Candidate: Sean Patrick Laraway

Degree of: Doctor of Philosophy

Department: Psychology

Title: The Effects of Gamma-Hydoxybutyrate on Response Acquisition

Committee:
Dr. Alan Poling, Chair
Dr. Jack Michael
Dr. Bradley Huitema
Dr. Albert Neal

Date: Monday, March 17, 2003, 10:00 a.m. - 12:00 p.m.
3715 Wood

Abstract:
In the last 10 years, the use and abuse of the club drug of abuse, relatively little is known about the drug's behavioral effects, including its effects on learning. Therefore, the present study sought to characterize GHB's effects on rats' acquisition of a lever-press response using a two-lever, resetting/cancellation procedure. Under this procedure, response on one (reinforcement) lever produced a single food pellet after a delay of 0, 20, or 40 s. Presses on the second (cancellation) lever during a delay interval initiated by a reinforcement-lever response canceled the scheduled reinforcer delivery, while presses on this lever at the other times were recorded but had no programmed consequences. The present study used a 3 x 5 factorial design, with dose of GHB (0, 200, 400, 600, or 800 mg/kg) and reinforcement delay (0, 20, or 40 s) serving as the between-subjects factors. Experimentally naive food-deprived rats (N=120) were randomly assigned to 1 of 15 experimental groups. In addition, eight rats were randomly assigned to a no-food, vehicle-control group.

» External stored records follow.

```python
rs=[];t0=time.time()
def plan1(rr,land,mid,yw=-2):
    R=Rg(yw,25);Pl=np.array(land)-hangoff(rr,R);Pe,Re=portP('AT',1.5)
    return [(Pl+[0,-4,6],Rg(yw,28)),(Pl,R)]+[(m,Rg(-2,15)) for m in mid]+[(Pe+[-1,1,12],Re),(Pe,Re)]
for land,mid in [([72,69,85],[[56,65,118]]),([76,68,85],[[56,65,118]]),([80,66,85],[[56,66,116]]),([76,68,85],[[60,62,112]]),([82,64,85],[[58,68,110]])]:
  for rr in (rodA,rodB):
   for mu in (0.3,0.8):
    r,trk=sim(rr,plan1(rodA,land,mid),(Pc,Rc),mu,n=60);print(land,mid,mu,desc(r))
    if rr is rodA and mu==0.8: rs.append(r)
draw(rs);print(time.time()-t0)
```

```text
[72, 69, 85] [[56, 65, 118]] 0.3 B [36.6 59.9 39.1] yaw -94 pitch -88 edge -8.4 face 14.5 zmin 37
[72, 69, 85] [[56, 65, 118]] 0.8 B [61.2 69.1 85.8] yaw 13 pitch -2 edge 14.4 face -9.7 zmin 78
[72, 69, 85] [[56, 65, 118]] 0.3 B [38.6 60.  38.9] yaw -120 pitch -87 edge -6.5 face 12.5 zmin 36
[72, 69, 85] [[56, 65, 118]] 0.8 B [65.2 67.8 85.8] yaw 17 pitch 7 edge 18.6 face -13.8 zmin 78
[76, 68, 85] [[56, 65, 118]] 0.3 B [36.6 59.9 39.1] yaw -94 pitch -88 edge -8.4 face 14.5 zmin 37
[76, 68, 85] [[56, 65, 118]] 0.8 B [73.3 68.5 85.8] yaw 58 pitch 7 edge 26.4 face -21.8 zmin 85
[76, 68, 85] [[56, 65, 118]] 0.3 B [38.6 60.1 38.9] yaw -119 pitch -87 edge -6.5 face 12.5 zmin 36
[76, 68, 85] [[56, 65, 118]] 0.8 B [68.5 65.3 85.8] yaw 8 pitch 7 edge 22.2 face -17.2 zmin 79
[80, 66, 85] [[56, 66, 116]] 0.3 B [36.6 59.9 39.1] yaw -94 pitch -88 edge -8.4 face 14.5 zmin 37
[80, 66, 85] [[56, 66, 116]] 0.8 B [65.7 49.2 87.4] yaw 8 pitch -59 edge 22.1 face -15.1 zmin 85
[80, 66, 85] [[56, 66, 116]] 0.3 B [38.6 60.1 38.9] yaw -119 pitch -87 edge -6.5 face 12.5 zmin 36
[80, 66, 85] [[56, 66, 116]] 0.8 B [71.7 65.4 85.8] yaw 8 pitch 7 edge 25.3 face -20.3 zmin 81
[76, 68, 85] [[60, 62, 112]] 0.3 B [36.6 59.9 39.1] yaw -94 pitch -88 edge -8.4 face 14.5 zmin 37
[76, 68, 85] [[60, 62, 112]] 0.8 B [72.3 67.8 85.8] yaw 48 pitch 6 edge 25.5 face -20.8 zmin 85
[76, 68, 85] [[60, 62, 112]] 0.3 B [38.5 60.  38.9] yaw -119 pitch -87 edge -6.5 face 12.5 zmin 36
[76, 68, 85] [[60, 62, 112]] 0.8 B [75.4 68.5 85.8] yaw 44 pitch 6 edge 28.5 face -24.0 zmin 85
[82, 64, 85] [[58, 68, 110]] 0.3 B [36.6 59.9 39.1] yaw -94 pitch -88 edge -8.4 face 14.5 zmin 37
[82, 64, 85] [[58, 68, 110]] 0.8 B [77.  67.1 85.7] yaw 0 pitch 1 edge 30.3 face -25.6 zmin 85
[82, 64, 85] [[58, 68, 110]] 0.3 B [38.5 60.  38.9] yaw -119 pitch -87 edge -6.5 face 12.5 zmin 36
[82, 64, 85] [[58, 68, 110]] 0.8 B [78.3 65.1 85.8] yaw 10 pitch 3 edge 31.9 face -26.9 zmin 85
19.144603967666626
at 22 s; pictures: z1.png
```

All rats received two magazine-training sessions, followed by a single 4-hour acquisition session. Responses by rats in the control group were recorded but had no programmed consequences. Consistent with previous studies, increasing the reinforcer delay decreased responding on the reinforcement lever. For all groups, very little responding occurred on the cancellation lever. With 0-s delays, GHB generally produced a dose-dependent suppression of responding early in acquisition session, followed by a rapid increase in responding on the reinforcement lever. GHB substantially reduced, in a dose-dependent manner, responding under 20-s and 40-s delay conditions. The results of this study suggest that GHB impairs the acquisition of operant behavior and that GHB-induced learning impairment is greater when reinforcer delivery is delayed than when it is immediate. These results further confirm the utility of the resetting/cancellation procedure for assessing the effects of drugs on learning.